It glared at her, sniffing, snarling, saliva dripping from its jaw. A low, vicious growl rumbled through its fangs. It seemed to know the scent of royal blood.
The wolf arched its back. Its leg muscles contracted like a spring. It was preparing to pounce.
Snow White’s brow furrowed. “And you never even said thank you!” Her words were laced with a tough-love tone. “You think you’re so big and bad? Well, it’s easy being a big, bad, ungrateful wolf. It’s much tougher to be an appreciative one—especially when it’s your life that was saved!”
Out of the corner of her eye, Caitlin saw Rapunzel preparing to toss the lasso. She gave Rapunzel a swift shake of her head, worrying that being snared might make the wolf really lose it.
Rapunzel lowered her arm.
Thank goodness!
The yelping of the coming wolf pack grew louder.
It was almost here.
The Big Bad Wolf howled in response. He turned his crimson eyes on Natalie. He glared at her. Inhaled her smell. She stood helpless in her little red chili pepper outfit.
Little? Red? Uh-oh!
Cinderella jumped in front of Natalie, arms spread wide in a protective stance, her eyes lit with anger. She grabbed the candelabrum and wielded it menacingly. “Back up, werewolf,” Cindy warned, “or you’ll be wearing this around your neck!”
The wolf snarled like a demon. The fur on its back spiked upward.
“Don’t antagonize him,” Snow said. She then smiled gently at the creature. “Try and remember how we saved you,” she urged the wolf.
Its eyes now fell on Caitlin. It sniffed. Glowered. Tilted its head. It pivoted back, leering again at Snow.

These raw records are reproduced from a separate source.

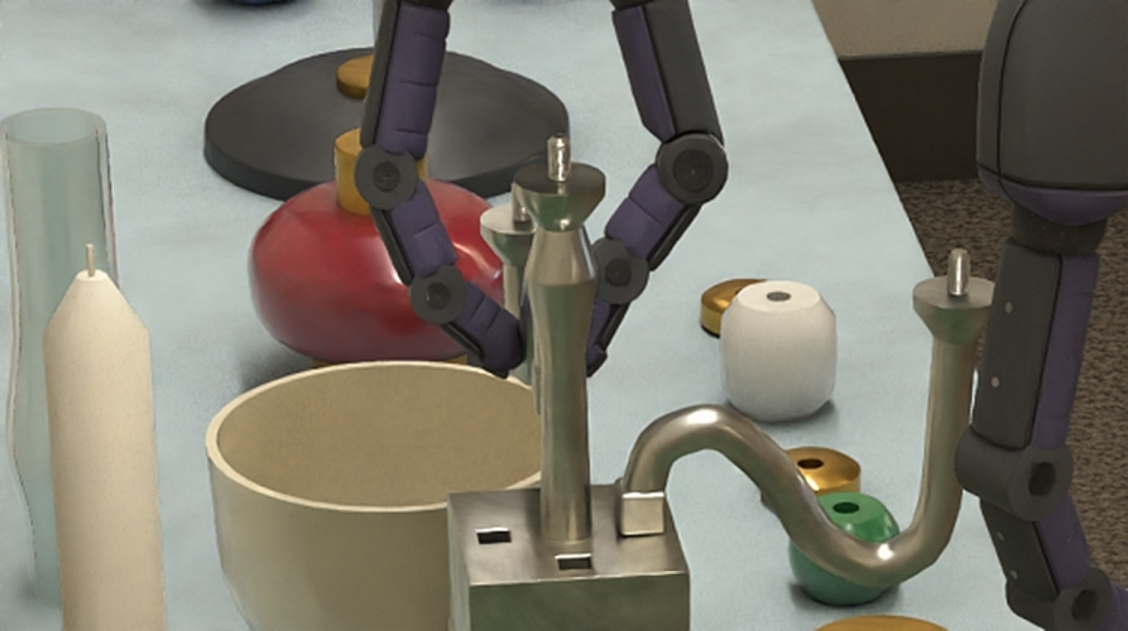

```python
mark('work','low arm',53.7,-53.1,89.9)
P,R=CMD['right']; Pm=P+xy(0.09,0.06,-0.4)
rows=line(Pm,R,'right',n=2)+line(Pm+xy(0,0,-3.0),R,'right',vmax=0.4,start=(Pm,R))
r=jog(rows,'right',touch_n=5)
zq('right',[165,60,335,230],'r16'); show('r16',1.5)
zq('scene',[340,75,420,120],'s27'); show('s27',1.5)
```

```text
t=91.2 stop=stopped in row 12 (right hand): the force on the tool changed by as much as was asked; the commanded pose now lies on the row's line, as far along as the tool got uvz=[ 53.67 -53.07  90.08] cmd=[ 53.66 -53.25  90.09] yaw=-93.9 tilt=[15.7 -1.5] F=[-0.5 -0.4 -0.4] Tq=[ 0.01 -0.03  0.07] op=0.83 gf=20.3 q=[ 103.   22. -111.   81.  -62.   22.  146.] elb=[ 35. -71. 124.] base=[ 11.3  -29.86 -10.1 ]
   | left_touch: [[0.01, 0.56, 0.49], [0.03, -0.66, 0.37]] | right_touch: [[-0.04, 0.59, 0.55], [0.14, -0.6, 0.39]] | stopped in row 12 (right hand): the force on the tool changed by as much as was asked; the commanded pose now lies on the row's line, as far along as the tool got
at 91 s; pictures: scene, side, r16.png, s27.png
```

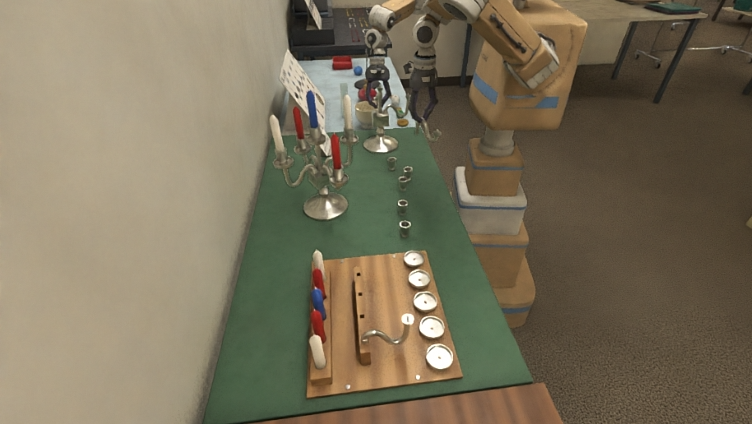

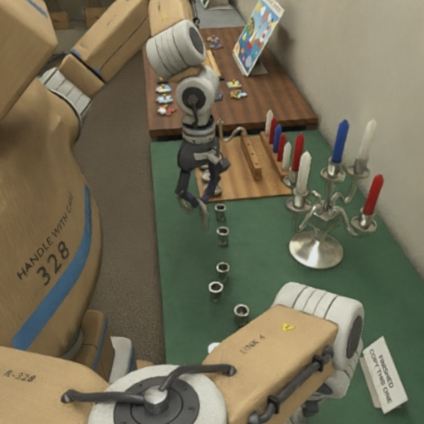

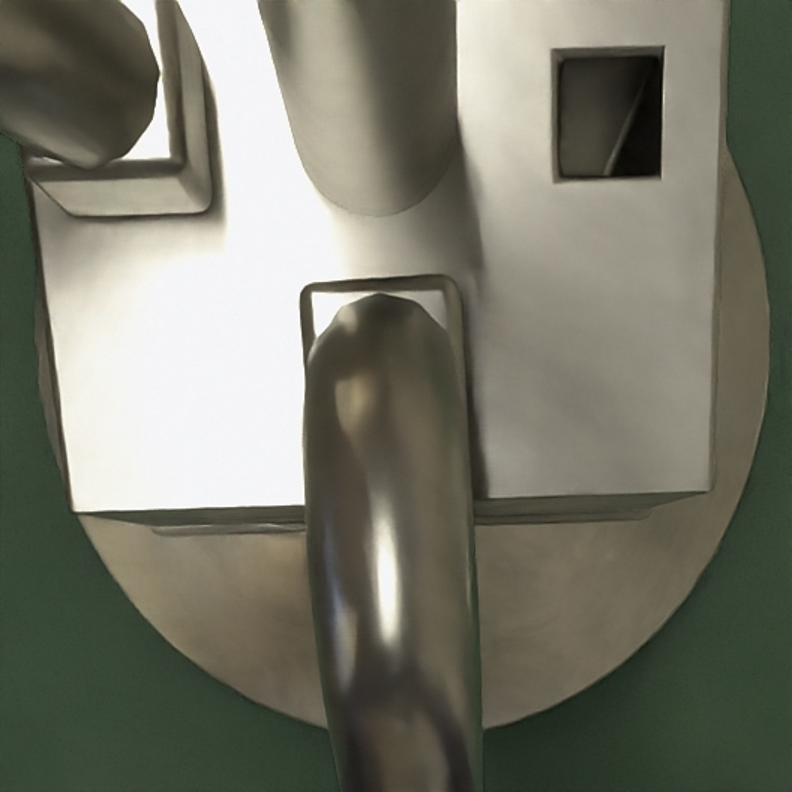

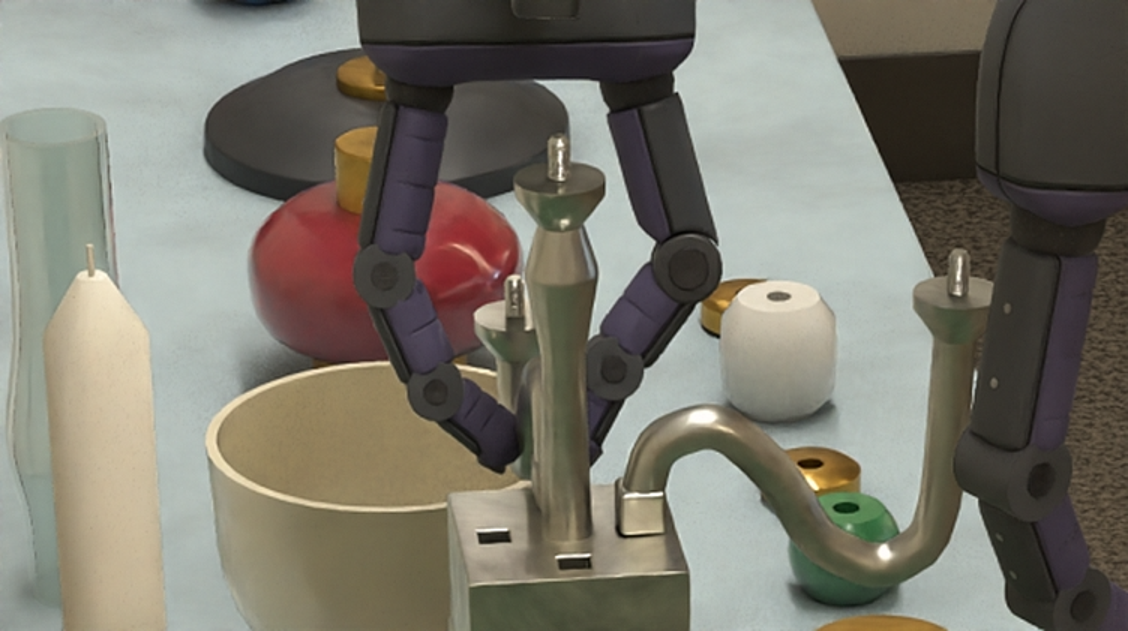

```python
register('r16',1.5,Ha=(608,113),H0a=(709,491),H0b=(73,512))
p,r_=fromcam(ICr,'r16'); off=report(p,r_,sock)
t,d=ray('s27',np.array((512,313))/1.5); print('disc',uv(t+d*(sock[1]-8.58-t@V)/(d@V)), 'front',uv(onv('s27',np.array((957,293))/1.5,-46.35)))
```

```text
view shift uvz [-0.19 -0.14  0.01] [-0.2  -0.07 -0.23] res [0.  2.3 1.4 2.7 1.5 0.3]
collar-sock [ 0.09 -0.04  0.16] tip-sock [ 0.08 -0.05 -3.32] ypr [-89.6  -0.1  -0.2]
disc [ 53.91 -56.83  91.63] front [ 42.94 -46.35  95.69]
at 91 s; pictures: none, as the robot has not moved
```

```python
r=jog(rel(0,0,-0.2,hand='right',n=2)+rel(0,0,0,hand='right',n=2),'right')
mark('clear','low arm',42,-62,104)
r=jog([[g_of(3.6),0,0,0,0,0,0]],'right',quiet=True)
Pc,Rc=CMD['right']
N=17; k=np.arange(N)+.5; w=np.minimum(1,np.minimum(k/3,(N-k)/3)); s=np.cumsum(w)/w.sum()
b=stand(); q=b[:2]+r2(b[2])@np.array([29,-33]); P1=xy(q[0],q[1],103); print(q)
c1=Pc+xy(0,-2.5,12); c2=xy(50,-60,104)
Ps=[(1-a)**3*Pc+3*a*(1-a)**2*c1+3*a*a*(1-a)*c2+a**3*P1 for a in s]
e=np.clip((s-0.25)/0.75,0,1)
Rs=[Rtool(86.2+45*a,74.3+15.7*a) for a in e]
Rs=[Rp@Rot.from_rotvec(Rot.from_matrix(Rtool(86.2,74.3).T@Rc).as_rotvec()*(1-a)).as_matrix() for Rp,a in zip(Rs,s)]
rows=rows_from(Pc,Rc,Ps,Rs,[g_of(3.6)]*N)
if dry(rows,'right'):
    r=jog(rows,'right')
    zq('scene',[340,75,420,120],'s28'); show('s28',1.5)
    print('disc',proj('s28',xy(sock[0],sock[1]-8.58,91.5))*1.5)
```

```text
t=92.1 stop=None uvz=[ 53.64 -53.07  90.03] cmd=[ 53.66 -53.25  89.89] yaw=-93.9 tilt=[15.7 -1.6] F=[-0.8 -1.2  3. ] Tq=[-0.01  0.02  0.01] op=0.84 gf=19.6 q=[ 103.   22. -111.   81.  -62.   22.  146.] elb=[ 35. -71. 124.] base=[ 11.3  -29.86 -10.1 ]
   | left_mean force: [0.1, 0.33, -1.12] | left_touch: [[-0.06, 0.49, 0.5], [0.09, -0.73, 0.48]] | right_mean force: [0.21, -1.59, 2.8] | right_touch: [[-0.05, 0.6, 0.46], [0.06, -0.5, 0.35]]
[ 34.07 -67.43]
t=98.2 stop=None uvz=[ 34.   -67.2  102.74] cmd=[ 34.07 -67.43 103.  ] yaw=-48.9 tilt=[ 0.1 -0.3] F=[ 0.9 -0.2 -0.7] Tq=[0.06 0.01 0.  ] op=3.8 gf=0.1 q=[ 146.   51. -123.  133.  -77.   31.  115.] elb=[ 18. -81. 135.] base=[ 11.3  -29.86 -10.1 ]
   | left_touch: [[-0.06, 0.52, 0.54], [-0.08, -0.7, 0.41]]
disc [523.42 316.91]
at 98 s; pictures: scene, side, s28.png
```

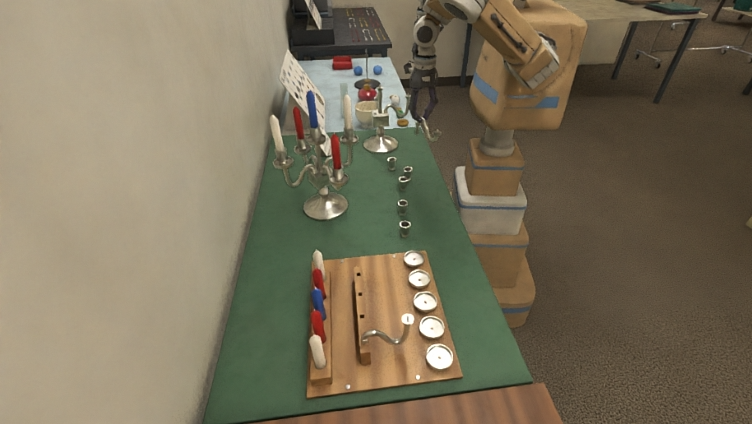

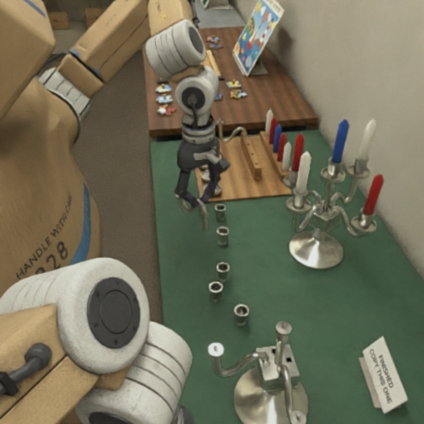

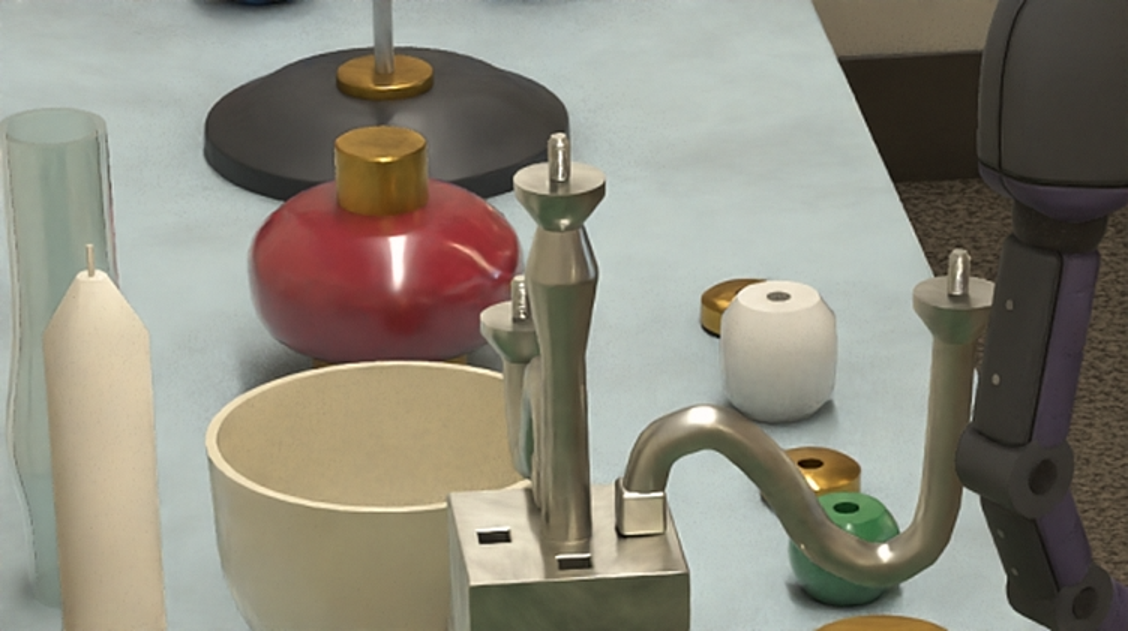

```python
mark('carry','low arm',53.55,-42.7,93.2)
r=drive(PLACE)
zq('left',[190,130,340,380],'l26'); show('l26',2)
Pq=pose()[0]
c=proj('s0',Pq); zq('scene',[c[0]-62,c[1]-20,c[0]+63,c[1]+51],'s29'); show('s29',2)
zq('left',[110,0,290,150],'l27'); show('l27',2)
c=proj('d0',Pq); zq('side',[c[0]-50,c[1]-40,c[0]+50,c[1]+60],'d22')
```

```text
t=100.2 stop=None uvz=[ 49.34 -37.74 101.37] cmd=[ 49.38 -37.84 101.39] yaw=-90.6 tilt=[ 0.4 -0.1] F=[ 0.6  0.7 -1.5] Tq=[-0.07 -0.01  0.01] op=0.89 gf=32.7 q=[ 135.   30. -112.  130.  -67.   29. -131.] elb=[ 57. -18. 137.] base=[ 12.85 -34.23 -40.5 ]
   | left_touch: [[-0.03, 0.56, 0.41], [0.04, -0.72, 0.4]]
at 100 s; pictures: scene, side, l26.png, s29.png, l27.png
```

She waved her finger in a scolding gesture, as if to say: Don’t you even think about it!
The zombie wolf gave a distinctly dismissive wave of its head that seemed to say: Disappear. Before the other wolves from hell arrive.
Everyone bolted up in unison and tiptoed toward the tunnel exit.
Amethyst unclamped the quartz prism from the candelabrum in Cindy’s hand and slipped it into his vest pocket.
On the way out, Natalie scurried past the big bad zombie wolf.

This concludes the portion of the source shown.